The first-of-its-kind wireless power transfer was developed and perfected by scientists and engineers at Utah State's Energy Dynamics Laboratory, and marketed byWAVE Technologies. The lab stands to profit from the development.

"Batteries are heavy, they're slow to recharge, they're very expensive, they take up a lot of space," said WAVE Inc. CEO Wesley Smith.

The bus needs only relatively minimal batteries because it recharges wirelessly at any bus stop equipped with the power-transferring metal plate.

One electromagnetic plate is installed in the pavement, while another plate receives the energy from the underside of a bus and transmits that energy to the bus' batteries.

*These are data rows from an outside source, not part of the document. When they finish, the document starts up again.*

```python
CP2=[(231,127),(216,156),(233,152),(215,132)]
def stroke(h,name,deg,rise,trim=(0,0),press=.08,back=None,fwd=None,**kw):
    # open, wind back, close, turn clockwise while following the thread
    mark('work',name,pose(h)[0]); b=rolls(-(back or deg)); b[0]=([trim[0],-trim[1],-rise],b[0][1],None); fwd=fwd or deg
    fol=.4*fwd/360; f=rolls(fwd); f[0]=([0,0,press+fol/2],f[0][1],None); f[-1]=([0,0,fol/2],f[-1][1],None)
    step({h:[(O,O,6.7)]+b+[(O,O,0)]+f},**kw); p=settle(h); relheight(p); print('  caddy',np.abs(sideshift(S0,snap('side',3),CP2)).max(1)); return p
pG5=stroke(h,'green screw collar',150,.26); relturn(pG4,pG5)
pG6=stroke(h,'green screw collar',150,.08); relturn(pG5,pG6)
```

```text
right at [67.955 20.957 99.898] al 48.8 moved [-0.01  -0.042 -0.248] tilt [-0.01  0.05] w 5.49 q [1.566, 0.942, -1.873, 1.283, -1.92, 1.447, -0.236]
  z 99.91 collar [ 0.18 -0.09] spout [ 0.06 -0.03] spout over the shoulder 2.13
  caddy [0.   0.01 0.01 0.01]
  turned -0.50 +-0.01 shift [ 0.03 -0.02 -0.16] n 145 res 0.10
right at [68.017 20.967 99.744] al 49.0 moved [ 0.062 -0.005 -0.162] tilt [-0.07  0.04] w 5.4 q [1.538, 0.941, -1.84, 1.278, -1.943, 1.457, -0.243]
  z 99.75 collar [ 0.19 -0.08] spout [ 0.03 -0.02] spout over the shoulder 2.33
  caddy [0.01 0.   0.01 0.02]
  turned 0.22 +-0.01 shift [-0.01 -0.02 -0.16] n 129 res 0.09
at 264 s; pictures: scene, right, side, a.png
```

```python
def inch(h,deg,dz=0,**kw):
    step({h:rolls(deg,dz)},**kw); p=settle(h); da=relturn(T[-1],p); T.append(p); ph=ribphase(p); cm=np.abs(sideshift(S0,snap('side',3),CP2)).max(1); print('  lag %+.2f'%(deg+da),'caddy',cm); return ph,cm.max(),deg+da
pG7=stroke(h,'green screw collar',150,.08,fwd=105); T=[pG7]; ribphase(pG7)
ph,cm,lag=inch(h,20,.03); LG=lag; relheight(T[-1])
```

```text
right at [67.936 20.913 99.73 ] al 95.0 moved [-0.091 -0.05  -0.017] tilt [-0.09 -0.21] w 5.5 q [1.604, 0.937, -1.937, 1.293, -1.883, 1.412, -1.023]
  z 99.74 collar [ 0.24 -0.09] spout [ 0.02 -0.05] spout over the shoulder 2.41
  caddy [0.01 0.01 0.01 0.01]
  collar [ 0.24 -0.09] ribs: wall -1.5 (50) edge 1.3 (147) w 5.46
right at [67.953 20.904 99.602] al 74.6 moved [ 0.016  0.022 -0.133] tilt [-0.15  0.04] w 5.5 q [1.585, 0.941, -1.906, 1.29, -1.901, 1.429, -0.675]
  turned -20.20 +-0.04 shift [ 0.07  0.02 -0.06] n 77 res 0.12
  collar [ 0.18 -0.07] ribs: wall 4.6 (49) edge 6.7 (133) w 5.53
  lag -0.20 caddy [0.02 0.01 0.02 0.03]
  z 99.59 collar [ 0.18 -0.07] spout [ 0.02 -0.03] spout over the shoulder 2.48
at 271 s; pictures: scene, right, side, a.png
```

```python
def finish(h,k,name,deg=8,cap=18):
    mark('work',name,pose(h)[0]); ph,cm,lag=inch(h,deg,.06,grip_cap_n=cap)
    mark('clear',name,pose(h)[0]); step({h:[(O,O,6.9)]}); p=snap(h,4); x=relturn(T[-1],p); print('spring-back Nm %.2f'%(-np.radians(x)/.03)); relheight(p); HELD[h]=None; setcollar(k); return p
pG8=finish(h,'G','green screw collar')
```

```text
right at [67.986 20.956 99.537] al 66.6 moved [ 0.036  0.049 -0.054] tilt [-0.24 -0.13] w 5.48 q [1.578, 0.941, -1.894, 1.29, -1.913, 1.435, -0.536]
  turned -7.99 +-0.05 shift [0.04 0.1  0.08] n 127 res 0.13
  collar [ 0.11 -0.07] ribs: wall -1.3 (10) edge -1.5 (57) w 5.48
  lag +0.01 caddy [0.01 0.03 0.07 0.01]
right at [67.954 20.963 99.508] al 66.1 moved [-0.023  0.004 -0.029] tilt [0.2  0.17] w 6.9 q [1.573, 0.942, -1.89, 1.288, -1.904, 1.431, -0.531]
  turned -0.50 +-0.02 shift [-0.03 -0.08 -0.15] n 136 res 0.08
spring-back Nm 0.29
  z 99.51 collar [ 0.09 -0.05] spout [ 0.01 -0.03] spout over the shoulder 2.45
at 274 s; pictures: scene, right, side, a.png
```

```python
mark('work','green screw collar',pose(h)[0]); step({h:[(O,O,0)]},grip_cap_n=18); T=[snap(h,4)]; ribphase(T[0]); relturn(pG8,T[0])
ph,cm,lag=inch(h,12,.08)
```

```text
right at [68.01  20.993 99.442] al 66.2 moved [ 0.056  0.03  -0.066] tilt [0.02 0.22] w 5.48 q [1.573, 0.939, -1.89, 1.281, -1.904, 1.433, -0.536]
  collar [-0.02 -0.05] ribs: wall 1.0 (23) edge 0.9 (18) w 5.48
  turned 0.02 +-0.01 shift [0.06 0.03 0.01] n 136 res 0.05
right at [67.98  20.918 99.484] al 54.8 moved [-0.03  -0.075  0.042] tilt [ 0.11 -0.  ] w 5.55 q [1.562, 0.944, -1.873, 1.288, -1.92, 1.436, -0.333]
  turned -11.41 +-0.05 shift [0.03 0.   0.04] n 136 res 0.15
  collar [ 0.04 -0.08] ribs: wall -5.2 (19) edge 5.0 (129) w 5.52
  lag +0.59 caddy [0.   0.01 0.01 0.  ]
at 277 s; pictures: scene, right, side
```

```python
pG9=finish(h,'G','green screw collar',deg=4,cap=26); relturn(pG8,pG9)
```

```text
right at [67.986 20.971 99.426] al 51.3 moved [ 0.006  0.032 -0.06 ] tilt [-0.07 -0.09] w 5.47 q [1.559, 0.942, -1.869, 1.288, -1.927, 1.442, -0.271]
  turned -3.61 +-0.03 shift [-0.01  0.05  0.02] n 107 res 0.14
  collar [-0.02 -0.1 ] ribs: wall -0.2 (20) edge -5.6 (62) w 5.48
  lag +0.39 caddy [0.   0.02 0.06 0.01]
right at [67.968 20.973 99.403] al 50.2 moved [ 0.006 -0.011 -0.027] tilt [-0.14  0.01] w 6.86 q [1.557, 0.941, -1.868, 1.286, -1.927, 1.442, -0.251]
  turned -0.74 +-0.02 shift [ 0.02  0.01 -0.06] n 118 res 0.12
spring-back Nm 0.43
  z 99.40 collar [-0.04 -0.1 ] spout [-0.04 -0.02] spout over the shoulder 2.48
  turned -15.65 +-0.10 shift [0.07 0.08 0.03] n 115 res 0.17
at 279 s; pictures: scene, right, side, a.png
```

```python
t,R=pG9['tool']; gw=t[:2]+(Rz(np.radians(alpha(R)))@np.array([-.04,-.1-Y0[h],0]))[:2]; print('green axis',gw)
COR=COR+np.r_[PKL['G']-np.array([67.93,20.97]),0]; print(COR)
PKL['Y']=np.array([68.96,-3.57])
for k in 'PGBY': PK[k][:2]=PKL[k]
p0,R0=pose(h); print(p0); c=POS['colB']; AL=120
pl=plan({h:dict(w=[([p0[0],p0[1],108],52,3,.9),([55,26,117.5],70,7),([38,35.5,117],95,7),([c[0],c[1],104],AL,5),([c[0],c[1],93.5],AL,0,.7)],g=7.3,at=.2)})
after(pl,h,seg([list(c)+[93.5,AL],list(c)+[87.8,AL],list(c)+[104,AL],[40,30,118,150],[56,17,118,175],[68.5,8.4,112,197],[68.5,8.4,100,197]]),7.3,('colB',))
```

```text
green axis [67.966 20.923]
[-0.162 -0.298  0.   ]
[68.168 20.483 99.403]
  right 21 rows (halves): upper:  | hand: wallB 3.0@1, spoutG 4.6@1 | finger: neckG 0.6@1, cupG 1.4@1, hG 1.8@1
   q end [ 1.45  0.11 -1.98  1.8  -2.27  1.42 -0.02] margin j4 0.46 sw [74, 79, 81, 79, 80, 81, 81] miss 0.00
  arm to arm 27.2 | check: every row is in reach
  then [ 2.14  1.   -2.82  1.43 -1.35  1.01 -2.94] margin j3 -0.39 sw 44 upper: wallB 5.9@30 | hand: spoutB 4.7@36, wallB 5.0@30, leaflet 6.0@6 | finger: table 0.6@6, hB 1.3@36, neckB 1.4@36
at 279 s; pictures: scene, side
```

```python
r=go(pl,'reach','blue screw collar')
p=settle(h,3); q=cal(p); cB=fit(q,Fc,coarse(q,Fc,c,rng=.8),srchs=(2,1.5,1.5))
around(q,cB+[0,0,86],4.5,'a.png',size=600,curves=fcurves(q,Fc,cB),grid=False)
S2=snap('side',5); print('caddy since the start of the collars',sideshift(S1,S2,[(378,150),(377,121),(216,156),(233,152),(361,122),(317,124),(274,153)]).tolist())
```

Engineers say electricity jumps the 10-inch air gap with little loss in energy.

"The battery that you would need on that bus, if you plugged it in overnight, charged it overnight and then ran it all day, would be so large, that you wouldn't be able to put any passengers on the bus," Smith said.

Wireless power transfer has been used for years in some consumer devices and in factory power strips. Now it's ready for vehicles.

Next summer on a different campus, the University of Utah will start running Aggie Bus technology. Every time the bus picks up passengers at the TRAX station, it will drive over a pad and recharge.

The Utah State bus gets a wireless boost from charging pads embedded in concrete.

"It's elegant, it's efficient and it's the only one of its kind," said USU's Commercialization Vice President Robert Behunin.